Kay's Okay

"Committing the Truth" follow-up

Dr. Marguerite Kay, the besieged University of Arizona Alzheimer's researcher, has won two more battles in her attempt to get her lab back and her name cleared ("Committing the Truth," Robert Nelson, July 13).

On July 24, the three-member Arizona Court of Appeals reversed an earlier ruling by Pima County Superior Court Judge Stephen Villarreal that the court could not reinstate Kay to her position at the UofA. Villarreal had ruled that although the university had acted in an "arbitrary and capricious" manner in its termination of Kay, he could not rule on her request for reinstatement.

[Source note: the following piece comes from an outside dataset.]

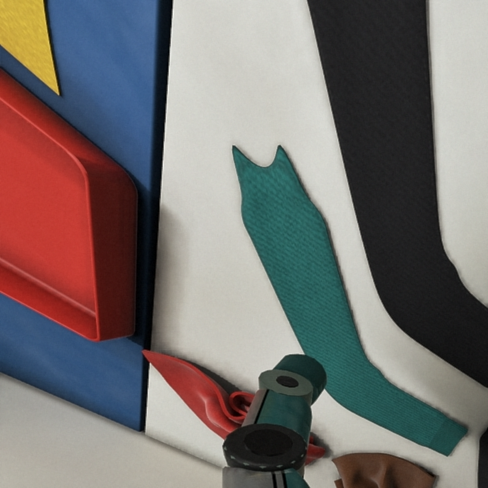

The appellate court decision sends Kay's reinstatement request back to Villarreal. If the judge rules in her favor, Kay could be restored to her position as regents' professor at the university. The Board of Regents is considering a petition for review to the state Supreme Court. The board has 30 days to petition the court.

Kay had reported to university administrators and legislators what she believed were improper billings by the university on federal grants and improper charges by the UofA administration for work that was never performed. She was soon the target of nine investigations and a series of hearings. She eventually was terminated for scientific misconduct and laboratory mismanagement.

Last week, a new panel consisting of three top university medical researchers and two scientists from outside the university found the university's charges against Kay to be without merit. The committee members were asked by the chairman of the UofA microbiology and immunology department to review the evidence presented against Kay in earlier university hearings.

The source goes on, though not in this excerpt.